Jonathan H. Watanabe, PharmD, PhD
, University of California Irvine, School of Pharmacy & Pharmaceutical Sciences, Irvine, CA, USA; Derjung M. Tarn, MD, PhD, University of California Los Angeles, David Geffen School of Medicine, Los Angeles, CA, USA; Jan D. Hirsch, PhD, University of California Irvine, School of Pharmacy & Pharmaceutical Sciences, Irvine, CA, USA

 

SUMMARY

The authors propose a framework that shapes goals based on patient values and shared decision making that is continuously refined by utilizing a population-based evidence assessment repository to achieve personalized care.
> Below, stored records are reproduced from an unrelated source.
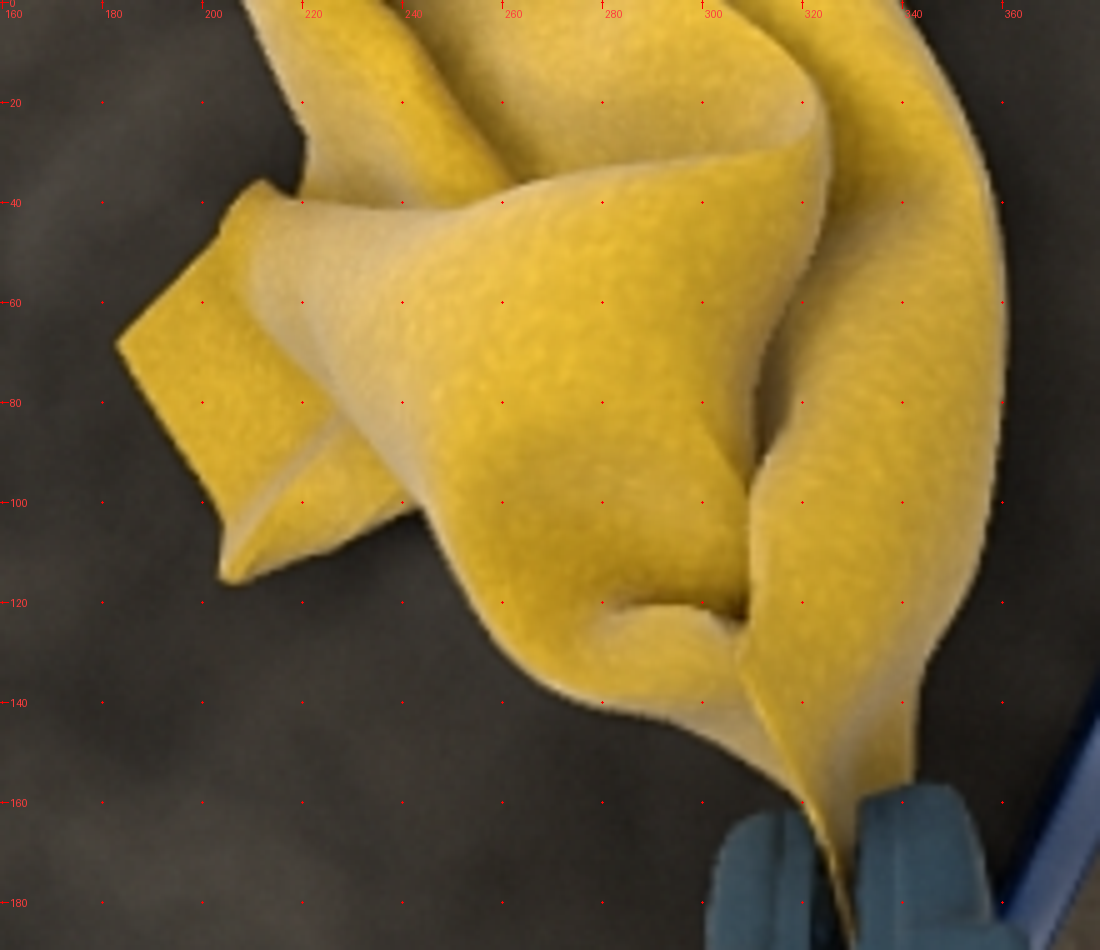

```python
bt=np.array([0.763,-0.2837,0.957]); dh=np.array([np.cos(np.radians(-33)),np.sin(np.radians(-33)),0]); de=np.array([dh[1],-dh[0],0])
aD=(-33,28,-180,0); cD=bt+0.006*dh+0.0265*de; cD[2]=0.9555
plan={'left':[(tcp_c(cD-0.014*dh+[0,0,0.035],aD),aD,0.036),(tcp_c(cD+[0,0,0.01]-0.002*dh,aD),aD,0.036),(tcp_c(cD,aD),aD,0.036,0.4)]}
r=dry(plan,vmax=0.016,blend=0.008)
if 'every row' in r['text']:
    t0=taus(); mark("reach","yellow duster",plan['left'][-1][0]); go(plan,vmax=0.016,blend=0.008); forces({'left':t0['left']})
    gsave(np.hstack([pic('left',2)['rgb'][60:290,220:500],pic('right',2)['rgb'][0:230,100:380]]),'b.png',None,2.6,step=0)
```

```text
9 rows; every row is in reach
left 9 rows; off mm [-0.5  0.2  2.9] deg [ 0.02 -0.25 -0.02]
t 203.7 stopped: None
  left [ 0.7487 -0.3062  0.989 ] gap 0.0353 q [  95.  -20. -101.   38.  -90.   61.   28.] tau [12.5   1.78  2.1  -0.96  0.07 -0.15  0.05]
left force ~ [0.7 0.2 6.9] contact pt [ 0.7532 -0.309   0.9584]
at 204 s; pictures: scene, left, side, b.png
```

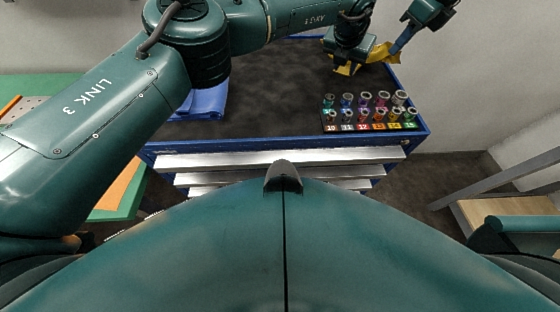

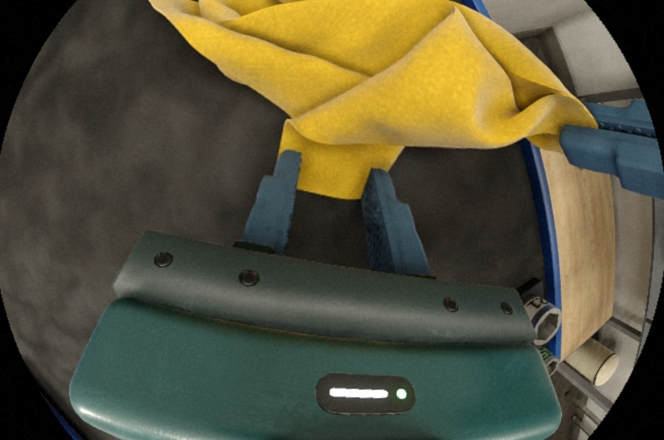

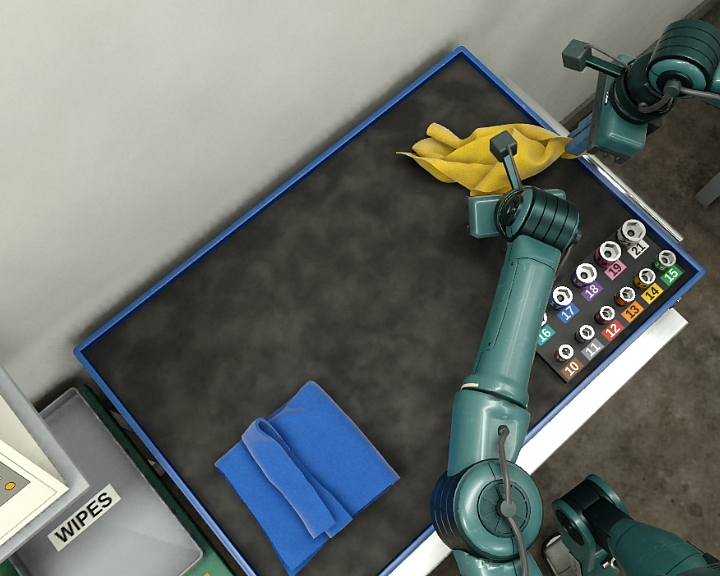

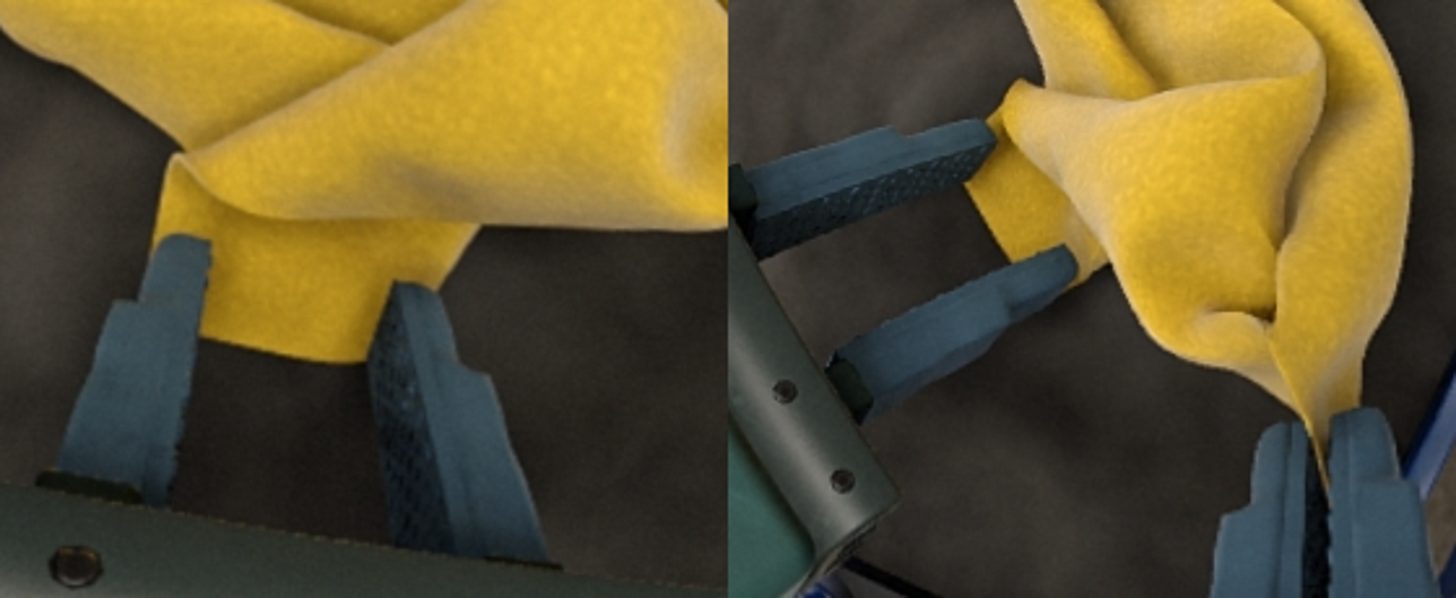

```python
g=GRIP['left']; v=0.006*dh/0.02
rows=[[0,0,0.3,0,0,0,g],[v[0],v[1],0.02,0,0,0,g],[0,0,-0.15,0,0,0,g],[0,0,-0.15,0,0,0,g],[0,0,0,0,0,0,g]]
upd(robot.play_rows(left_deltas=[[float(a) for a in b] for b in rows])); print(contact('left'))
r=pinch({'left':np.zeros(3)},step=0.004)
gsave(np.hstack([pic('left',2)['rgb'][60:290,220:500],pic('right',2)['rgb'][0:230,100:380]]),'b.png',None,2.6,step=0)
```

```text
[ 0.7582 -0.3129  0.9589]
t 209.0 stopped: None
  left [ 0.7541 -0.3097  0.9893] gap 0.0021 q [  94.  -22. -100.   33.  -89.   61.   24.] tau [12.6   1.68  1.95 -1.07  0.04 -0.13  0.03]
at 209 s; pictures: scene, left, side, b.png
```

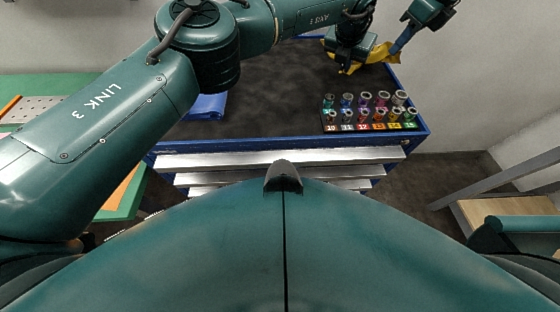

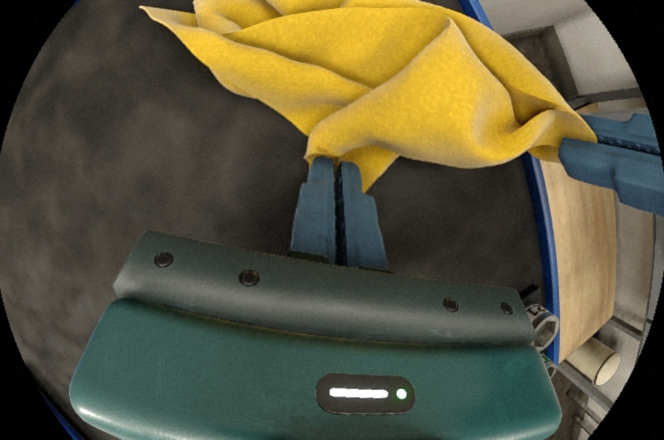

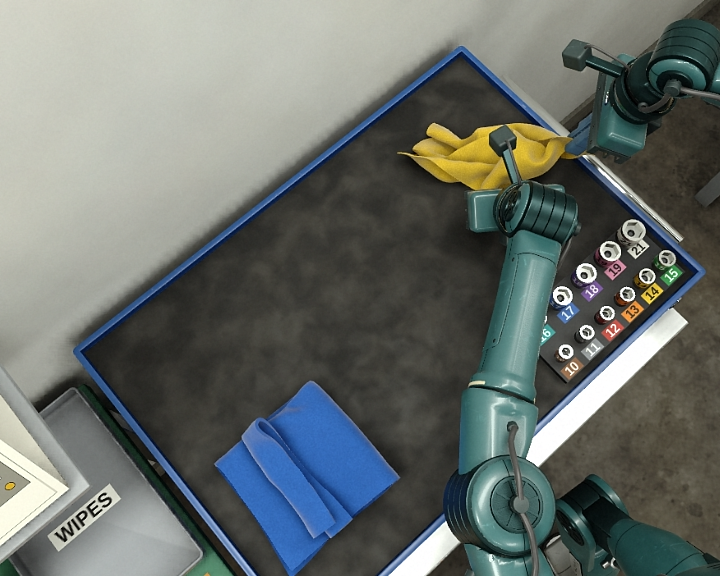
While the framework described will be more easily implemented in an outpatient clinic for chronic disease treatment, components could be applied to inpatient settings depending on the scenario. As more discussion and information are completed and population-derived value assessment evidence is applied, the treatment options are reduced to the most effective for the particular patient. Treatment options tailored towards the patient’s needs would be guided by the clinician’s acumen and the evidence. It would also allow the discussion to proceed based on population-based value endpoints that were then tuned based on the individual’s characteristics and wishes.

 

Introduction

Patient-centered care entails delivering clinical services that incorporate individual patient preferences, concerns, and needs. It ensures that values of the patient inform all treatment decisions. Patient-centered care comprises a central component of recommendations on improving the US healthcare system in the National Academy of Medicine (formerly the Institute of Medicine) seminal consensus report, “Crossing the Quality Chasm.” The goal of patient-centered care is to empower patients to be informed decision makers by providing whole-person care that is both compassionate and empathetic.1 Improvements in clinical endpoints, as well as increases in patient engagement and self-management, have been demonstrated in studies examining the impact of patient-centered care.2,3

Equal in importance to incorporating the spectrum of patient preferences in the treatment paradigm is the necessity to consider evidence that is enriched by broader, diverse study populations with analytic endpoints that are valued from the patient perspective. Juxtaposed to traditional randomized, clinical trial (RCT) data, population-based evidence sourced from real-world settings has been described as potentially more relevant, adaptable, efficient, diverse, and generalizable than RCTs. Given that traditional RCTs are generally constrained to highly specified treatment protocols for measurement of efficacy in narrow populations, large population-based, real-world studies may offer even more rich, diverse, and informative findings of how a treatment intervention will be expected to perform in actual clinical settings.4

To improve healthcare quality indicators in the United States, 2 activities must ensue. First, we must incorporate patient preferences in treatment considerations. Second, we must better apply population-based value assessments in formation of the patient care plan. To achieve the massive improvement that would move the United States closer to peer-developed nations for quality indicators, both activities must be coordinated with each other at the point of care for synergies to occur. Effectively coordinated, the process could transform healthcare by empowering patients, reducing uncertainty in clinical decision making, building efficiencies in the treatment selection process, and improving outcomes.

 

"The goal of patient-centered care is to empower patients to be informed decision makers by providing whole-person care that is both compassionate and empathetic."

 

Strengthening patient-centered care and achieving evidence-based outcomes entail bolstered application of population-derived value assessments at each step of the point-of-care visit and in follow-up care. Moreover, the massive shift to telehealth services during the COVID-19 pandemic has brought to light new challenges and new opportunities for utilizing technology to enhance patient-centered care.5 Many of these measures will likely remain after pandemic control is attained. The ability to receive additional patient-relevant information using web-based interfaces and increased adoption of secure video conference applications (eg, Zoom, Skype, Google Meet, Microsoft Teams) that facilitate sharing of important details can improve the experience for the clinician and the patient. This knowledge transmission will ultimately strengthen quality of care.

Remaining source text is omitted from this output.